Turbo charged Yukoners top Alcan 200

For 36-year-old Jason Adams, the Alcan 200 is a race in a league all its own. And he should know; the Whitehorse resident raced professionally for eight years.

For 36-year-old Jason Adams, the Alcan 200 is a race in a league all its own.

And he should know; the Whitehorse resident raced professionally for eight years.

“It’s a one of a kind in the world; there’s no other race like this,” said Adams. “I feel privileged to be a part of it. Even if you’ve been a professional rider for years, it’s still mindboggling.

“The only race similar to this would be the Baja 500 or the Baja 1000 down in Mexico – or the Dakar (rally).”

In the middle of last month at the Alcan 200, a snowmobile race from the Canadian-US boarder near Haines, Alaska, to the Dezadeash Lodge south of Haines Junction and back, Yukon sledders proved hard to catch, with four Whitehorse residents making the podium and two winning their class.

For Whitehorse’s Dev Hurlburt, winner of the open, 651 cc and up class, it was his best finish in 15 attempts.

“I raced it 14 other times and I think I got second four times and third three times,” said Hurlburt. “Finally, everything worked well. I owned the snowmobile for the last three years, but it was specifically prepared by the (Yukon) Yamaha dealer to participate in this event.

“I’ve had contending machines before, but never the ultimate.”

Making the difference for Hurlburt, and open-class second-place finisher Adams, who rode a very similar sled, were the turbo charged Yamahas, which increased the engine’s output to 295 horsepower from about 175 horsepower.

“That coupled with the fact it ran flawlessly; there was no burned belts, no broken wheels, no blown track, no worn off skis,” said Hurlburt. “Everything has to work together perfect to make it good.”

“(Yukon sledders) are always competitive – those boys from Alaska definitely know what they’re doing and have been successful – but I think the bar has been raised with these machines we’re running,” said Adams. “The turbo-charged, four strokes that you can get from Yamaha now, the reliability is there and it creates a whole new ball game.

“It really is a different type of race to run when you’re dealing with that kind of power.
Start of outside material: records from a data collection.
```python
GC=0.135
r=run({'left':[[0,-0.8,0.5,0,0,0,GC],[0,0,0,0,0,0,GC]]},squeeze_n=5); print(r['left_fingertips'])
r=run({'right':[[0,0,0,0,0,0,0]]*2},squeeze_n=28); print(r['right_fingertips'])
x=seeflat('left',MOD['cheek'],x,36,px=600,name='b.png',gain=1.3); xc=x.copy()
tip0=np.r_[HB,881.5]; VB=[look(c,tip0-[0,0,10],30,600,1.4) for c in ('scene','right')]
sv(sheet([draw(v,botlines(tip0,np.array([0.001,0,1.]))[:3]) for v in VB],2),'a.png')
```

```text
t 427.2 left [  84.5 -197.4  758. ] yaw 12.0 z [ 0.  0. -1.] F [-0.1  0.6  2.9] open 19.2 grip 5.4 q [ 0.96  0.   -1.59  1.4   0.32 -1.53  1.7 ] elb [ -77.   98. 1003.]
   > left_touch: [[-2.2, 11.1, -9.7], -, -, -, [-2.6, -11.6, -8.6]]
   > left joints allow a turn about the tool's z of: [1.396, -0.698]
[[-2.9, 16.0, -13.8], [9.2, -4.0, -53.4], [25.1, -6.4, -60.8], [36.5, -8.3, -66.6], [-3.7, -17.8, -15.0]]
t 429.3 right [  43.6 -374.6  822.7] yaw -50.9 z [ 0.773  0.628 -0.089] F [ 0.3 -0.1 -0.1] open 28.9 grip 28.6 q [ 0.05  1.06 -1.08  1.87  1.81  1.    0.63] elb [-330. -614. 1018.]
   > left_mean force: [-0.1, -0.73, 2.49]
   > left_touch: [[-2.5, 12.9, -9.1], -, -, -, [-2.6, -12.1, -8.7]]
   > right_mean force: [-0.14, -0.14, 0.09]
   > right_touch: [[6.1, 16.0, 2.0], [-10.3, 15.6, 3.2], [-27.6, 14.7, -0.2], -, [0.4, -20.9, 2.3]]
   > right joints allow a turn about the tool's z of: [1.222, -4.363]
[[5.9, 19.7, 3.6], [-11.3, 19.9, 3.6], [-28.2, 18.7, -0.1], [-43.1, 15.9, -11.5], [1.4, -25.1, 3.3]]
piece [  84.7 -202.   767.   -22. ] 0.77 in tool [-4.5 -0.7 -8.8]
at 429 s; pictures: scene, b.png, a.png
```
You have to be super focused because when you’re doing 150, 160 miles per hour and all of a sudden there’s three- or four-foot snowdrifts on the road – you have to be on your game.”

Other noteworthy performances by Yukoners were from Peter Jacobs, taking fourth in the 651 cc to open class, and Luc Gauvin, winning the 0 to 440 cc class.

With average speeds often reaching up towards 240-kilometres an hour, breakdowns are common enough to keep half the field from finishing the race most years.

This year, with snowy conditions preventing the sledders from really pushing their machines to the max, only eight sledders failed to reach the finish line.

“This year was a little different because there was a fair amount of snow at the one end,” said Hurlburt, who had an average speed of 170-kilometres an hour. “There was heavy snow and then there was drifting, so the overall speeds were down some because of the visibility and the snow cover on the road. That makes it so the machines hold together better because you can’t attain high speeds for long periods of time.

“With the snowmobile the dealership put together for me, I could reach high speeds very quickly. So having to slow down for snow covered drifts or snow-covered portions of the road, I was able to get up to high speeds quickly to make up for having to slow down.”

The Alcan 200 received more coverage than usual last year when the race experienced its first fatality in 41 years. Alaska’s Jeffrey Peede, 38, died instantly early in the race when his snowmobile collided with a guardrail on the Three Guardsman Pass.

The race had about a dozen fewer competitors entered than in 2009, but that had less to do with last year’s fatality than having to wait for the Yukon government to inform organizers whether the race will get the necessary road closures, said race organizer Karen Hess.

“I didn’t get that word from them until sometime in probably late October and some of these guys like to start getting their sleds ready late summer,” she said “We were not sure because of what happened last year. We jumped through all the hoops, but we didn’t get the word right away.

“So I think some of these guys decided to take a year off.”

However, last year’s open-class winner, Travis Adams, Jason’s brother, may have given entering a second thought after last year’s accident.

“Normally we run two separate machines,” said Jason Adams. “I think, in light of what happened last year, he wasn’t overly keen on doing it again.

“I don’t think it’s a final decision, he’s just taking a year off,” he said.

“It’s hard to come back to reality after doing something like that. The speeds were baffling and throwing extreme weather conditions into the mix, and the pressure of knowing there’s a competitor that is equal or better in terms of horsepower, it definitely plays a factor in your mind games.”